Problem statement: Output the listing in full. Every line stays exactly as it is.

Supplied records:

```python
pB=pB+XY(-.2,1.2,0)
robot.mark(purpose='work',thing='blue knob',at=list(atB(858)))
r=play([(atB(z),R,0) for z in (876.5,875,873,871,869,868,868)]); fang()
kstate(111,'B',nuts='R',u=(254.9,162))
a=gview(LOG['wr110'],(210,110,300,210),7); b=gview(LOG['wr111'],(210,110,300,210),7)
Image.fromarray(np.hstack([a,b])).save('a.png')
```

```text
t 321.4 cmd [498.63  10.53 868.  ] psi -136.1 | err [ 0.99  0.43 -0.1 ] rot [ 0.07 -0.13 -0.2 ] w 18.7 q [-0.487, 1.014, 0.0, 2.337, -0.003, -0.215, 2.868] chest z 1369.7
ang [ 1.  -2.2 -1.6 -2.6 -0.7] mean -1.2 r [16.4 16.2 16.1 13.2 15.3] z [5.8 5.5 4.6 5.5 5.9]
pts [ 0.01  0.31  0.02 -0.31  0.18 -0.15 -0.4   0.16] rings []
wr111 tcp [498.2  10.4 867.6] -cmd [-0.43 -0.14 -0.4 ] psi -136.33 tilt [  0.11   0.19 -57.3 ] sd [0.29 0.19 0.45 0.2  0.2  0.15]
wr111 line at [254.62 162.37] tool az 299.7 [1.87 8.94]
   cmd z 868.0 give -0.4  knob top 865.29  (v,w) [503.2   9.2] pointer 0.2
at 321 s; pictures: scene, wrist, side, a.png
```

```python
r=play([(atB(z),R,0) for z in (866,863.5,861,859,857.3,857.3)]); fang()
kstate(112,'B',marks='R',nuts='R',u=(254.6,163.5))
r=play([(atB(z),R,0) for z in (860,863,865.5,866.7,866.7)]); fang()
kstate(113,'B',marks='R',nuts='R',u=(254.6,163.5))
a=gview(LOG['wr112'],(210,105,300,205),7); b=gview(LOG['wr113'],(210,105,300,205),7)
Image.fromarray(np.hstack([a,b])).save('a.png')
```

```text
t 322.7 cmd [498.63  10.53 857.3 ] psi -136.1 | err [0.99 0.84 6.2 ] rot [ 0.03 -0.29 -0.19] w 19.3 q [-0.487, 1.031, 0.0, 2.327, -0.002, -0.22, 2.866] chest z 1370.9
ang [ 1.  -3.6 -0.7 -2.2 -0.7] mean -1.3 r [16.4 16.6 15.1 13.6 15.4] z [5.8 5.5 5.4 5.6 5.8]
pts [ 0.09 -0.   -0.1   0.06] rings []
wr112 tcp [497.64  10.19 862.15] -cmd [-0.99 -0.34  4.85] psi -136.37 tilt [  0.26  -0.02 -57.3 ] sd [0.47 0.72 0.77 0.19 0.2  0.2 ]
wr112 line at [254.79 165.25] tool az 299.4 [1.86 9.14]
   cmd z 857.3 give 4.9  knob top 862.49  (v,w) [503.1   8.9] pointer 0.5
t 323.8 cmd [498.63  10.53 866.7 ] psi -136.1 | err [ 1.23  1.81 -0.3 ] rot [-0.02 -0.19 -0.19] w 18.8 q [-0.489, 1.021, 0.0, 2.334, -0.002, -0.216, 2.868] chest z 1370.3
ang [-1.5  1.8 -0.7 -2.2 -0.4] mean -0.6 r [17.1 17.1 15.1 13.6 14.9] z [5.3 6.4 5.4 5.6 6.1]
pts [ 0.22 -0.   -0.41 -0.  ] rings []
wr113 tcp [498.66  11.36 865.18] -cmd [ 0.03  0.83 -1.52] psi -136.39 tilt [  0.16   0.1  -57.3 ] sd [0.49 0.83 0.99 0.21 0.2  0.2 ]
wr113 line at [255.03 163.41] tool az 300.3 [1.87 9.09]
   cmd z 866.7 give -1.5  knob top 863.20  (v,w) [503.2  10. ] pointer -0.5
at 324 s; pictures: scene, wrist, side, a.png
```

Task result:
```python
pB=pB+XY(-.2,1.2,0)
robot.mark(purpose='work',thing='blue knob',at=list(atB(858)))
r=play([(atB(z),R,0) for z in (876.5,875,873,871,869,868,868)]); fang()
kstate(111,'B',nuts='R',u=(254.9,162))
a=gview(LOG['wr110'],(210,110,300,210),7); b=gview(LOG['wr111'],(210,110,300,210),7)
Image.fromarray(np.hstack([a,b])).save('a.png')
```

```text
t 321.4 cmd [498.63  10.53 868.  ] psi -136.1 | err [ 0.99  0.43 -0.1 ] rot [ 0.07 -0.13 -0.2 ] w 18.7 q [-0.487, 1.014, 0.0, 2.337, -0.003, -0.215, 2.868] chest z 1369.7
ang [ 1.  -2.2 -1.6 -2.6 -0.7] mean -1.2 r [16.4 16.2 16.1 13.2 15.3] z [5.8 5.5 4.6 5.5 5.9]
pts [ 0.01  0.31  0.02 -0.31  0.18 -0.15 -0.4   0.16] rings []
wr111 tcp [498.2  10.4 867.6] -cmd [-0.43 -0.14 -0.4 ] psi -136.33 tilt [  0.11   0.19 -57.3 ] sd [0.29 0.19 0.45 0.2  0.2  0.15]
wr111 line at [254.62 162.37] tool az 299.7 [1.87 8.94]
   cmd z 868.0 give -0.4  knob top 865.29  (v,w) [503.2   9.2] pointer 0.2
at 321 s; pictures: scene, wrist, side, a.png
```

```python
r=play([(atB(z),R,0) for z in (866,863.5,861,859,857.3,857.3)]); fang()
kstate(112,'B',marks='R',nuts='R',u=(254.6,163.5))
r=play([(atB(z),R,0) for z in (860,863,865.5,866.7,866.7)]); fang()
kstate(113,'B',marks='R',nuts='R',u=(254.6,163.5))
a=gview(LOG['wr112'],(210,105,300,205),7); b=gview(LOG['wr113'],(210,105,300,205),7)
Image.fromarray(np.hstack([a,b])).save('a.png')
```

```text
t 322.7 cmd [498.63  10.53 857.3 ] psi -136.1 | err [0.99 0.84 6.2 ] rot [ 0.03 -0.29 -0.19] w 19.3 q [-0.487, 1.031, 0.0, 2.327, -0.002, -0.22, 2.866] chest z 1370.9
ang [ 1.  -3.6 -0.7 -2.2 -0.7] mean -1.3 r [16.4 16.6 15.1 13.6 15.4] z [5.8 5.5 5.4 5.6 5.8]
pts [ 0.09 -0.   -0.1   0.06] rings []
wr112 tcp [497.64  10.19 862.15] -cmd [-0.99 -0.34  4.85] psi -136.37 tilt [  0.26  -0.02 -57.3 ] sd [0.47 0.72 0.77 0.19 0.2  0.2 ]
wr112 line at [254.79 165.25] tool az 299.4 [1.86 9.14]
   cmd z 857.3 give 4.9  knob top 862.49  (v,w) [503.1   8.9] pointer 0.5
t 323.8 cmd [498.63  10.53 866.7 ] psi -136.1 | err [ 1.23  1.81 -0.3 ] rot [-0.02 -0.19 -0.19] w 18.8 q [-0.489, 1.021, 0.0, 2.334, -0.002, -0.216, 2.868] chest z 1370.3
ang [-1.5  1.8 -0.7 -2.2 -0.4] mean -0.6 r [17.1 17.1 15.1 13.6 14.9] z [5.3 6.4 5.4 5.6 6.1]
pts [ 0.22 -0.   -0.41 -0.  ] rings []
wr113 tcp [498.66  11.36 865.18] -cmd [ 0.03  0.83 -1.52] psi -136.39 tilt [  0.16   0.1  -57.3 ] sd [0.49 0.83 0.99 0.21 0.2  0.2 ]
wr113 line at [255.03 163.41] tool az 300.3 [1.87 9.09]
   cmd z 866.7 give -1.5  knob top 863.20  (v,w) [503.2  10. ] pointer -0.5
at 324 s; pictures: scene, wrist, side, a.png
```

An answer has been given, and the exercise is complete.